Closed chelitotochkaru closed 11 years ago
No thank you.
OK. You should check your RegEx pattern because it doesn't work with a DateTime-string returned by JSON.
Do you have a bug report?
Yes, I have. I needed parse a JSON response and I found your JS implementation. When I used it I had one error with DateTime properties. In the file I've found the explanation of REVIVAL callback and one example managing a DateTime string. That function has a regex pattern to detect a DateTime format in a string. It doesn't work because it's wrong.

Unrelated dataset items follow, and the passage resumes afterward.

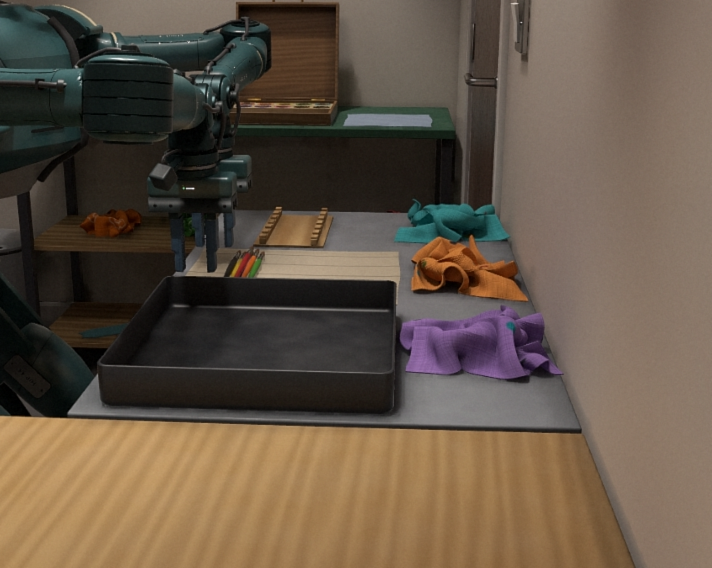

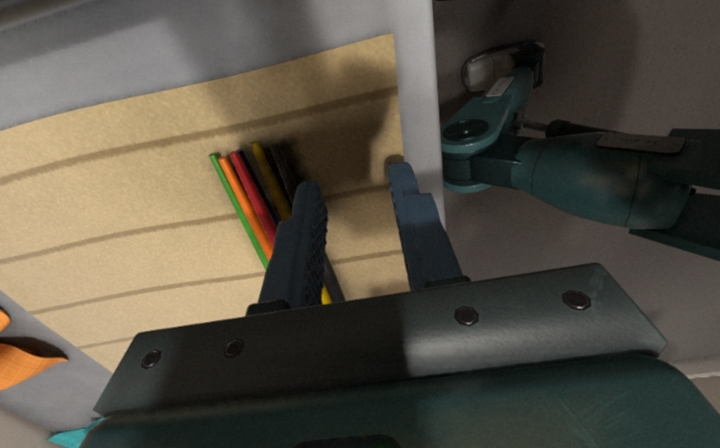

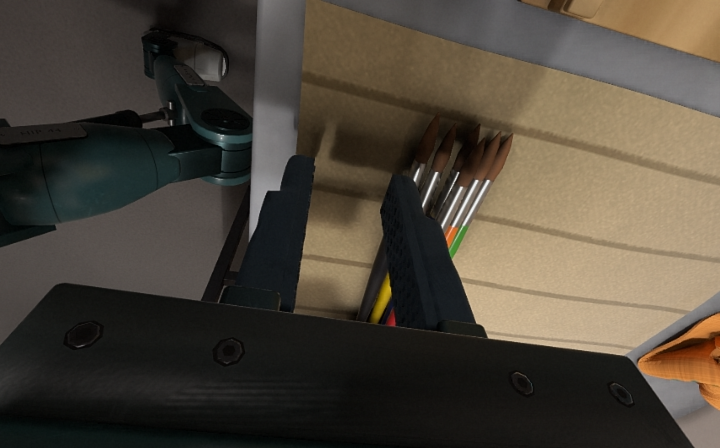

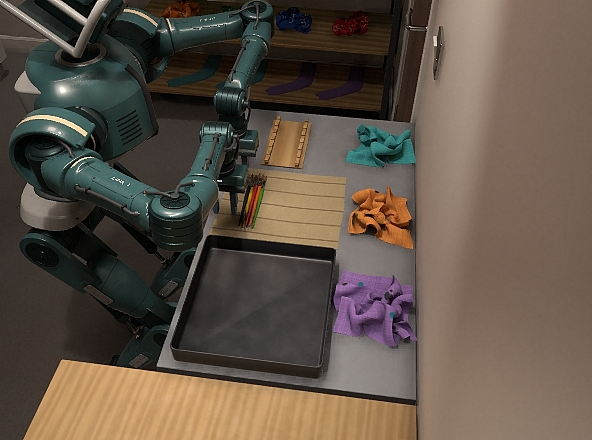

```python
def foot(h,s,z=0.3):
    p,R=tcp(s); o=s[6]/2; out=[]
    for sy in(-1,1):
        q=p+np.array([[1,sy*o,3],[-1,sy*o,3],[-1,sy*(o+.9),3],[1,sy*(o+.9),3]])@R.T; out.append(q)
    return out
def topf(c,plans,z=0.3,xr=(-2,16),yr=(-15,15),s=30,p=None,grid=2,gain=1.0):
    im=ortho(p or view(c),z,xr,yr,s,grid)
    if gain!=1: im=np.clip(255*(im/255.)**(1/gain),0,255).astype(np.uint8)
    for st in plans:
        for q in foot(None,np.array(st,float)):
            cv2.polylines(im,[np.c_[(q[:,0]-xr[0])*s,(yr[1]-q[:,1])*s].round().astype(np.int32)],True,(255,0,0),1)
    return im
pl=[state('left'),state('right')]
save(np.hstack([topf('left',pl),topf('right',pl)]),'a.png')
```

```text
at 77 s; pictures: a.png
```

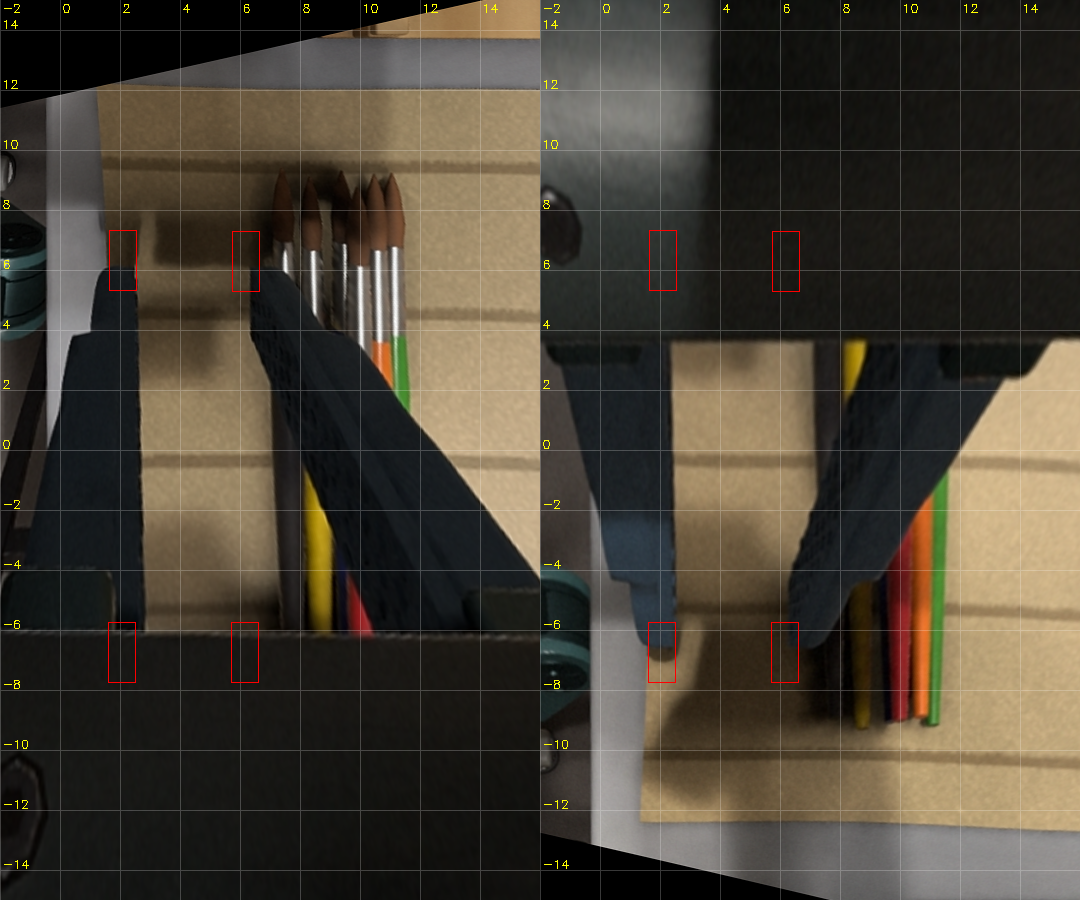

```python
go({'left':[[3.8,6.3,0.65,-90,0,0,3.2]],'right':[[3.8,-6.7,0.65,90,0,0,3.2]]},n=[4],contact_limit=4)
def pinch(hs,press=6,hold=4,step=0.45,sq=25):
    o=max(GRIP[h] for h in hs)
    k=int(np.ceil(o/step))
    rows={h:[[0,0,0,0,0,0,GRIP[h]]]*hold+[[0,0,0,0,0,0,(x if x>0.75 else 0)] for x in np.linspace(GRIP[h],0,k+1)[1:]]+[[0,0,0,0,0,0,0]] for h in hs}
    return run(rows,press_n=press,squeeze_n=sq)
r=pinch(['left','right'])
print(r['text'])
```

Try to parse the JSON below with the current library and check yourself:
//------------------------------ //JSON Object var dataString = '{ "Id":24,"PassengerName":"Gajardo, Marcelo","PassengerId":72,"CheckIn":"\/Date(1367722800000)\/","CheckOut":"\/Date(1368586800000)\/","Adult":1,"Child":0 }';
//uses the library to cast a string to JSON. var passenger = JSON.parse(data);
//The PassengerName property is type of String. Right cast. var isMe = passenger.PassengerName.indexOf('Gajardo') > -1;
//The CheckIn property is type of DateTime. Wrong cast. var strLocalDate = passenger.CheckIn.toLocaleString();
//------------------------------
Regards!
I'm sorry for jumping into this conversation. But, I believe you, @chelito-gajardo, misunderstood the purpose of the reviver
parameter. In your case you need a different one since that one doesn't meet your needs. For instance,
myData = JSON.parse(dataString, function(key, value) {
var milliseconds;
if (typeof value === 'string') {
milliseconds = /^\/Date\((\d+)\)\/$/.exec(value);
if (milliseconds) {
return new Date(+milliseconds[1]);
}
}
return value;
});
Hi @aeurielesn! I didn't. I believe that the JSONParser must get a real Date type; in all cases should it try to apply the correctly logic to get it, otherwise, it returns the original value.
Fixes all Date string with '\/Date(1335205592410)' format.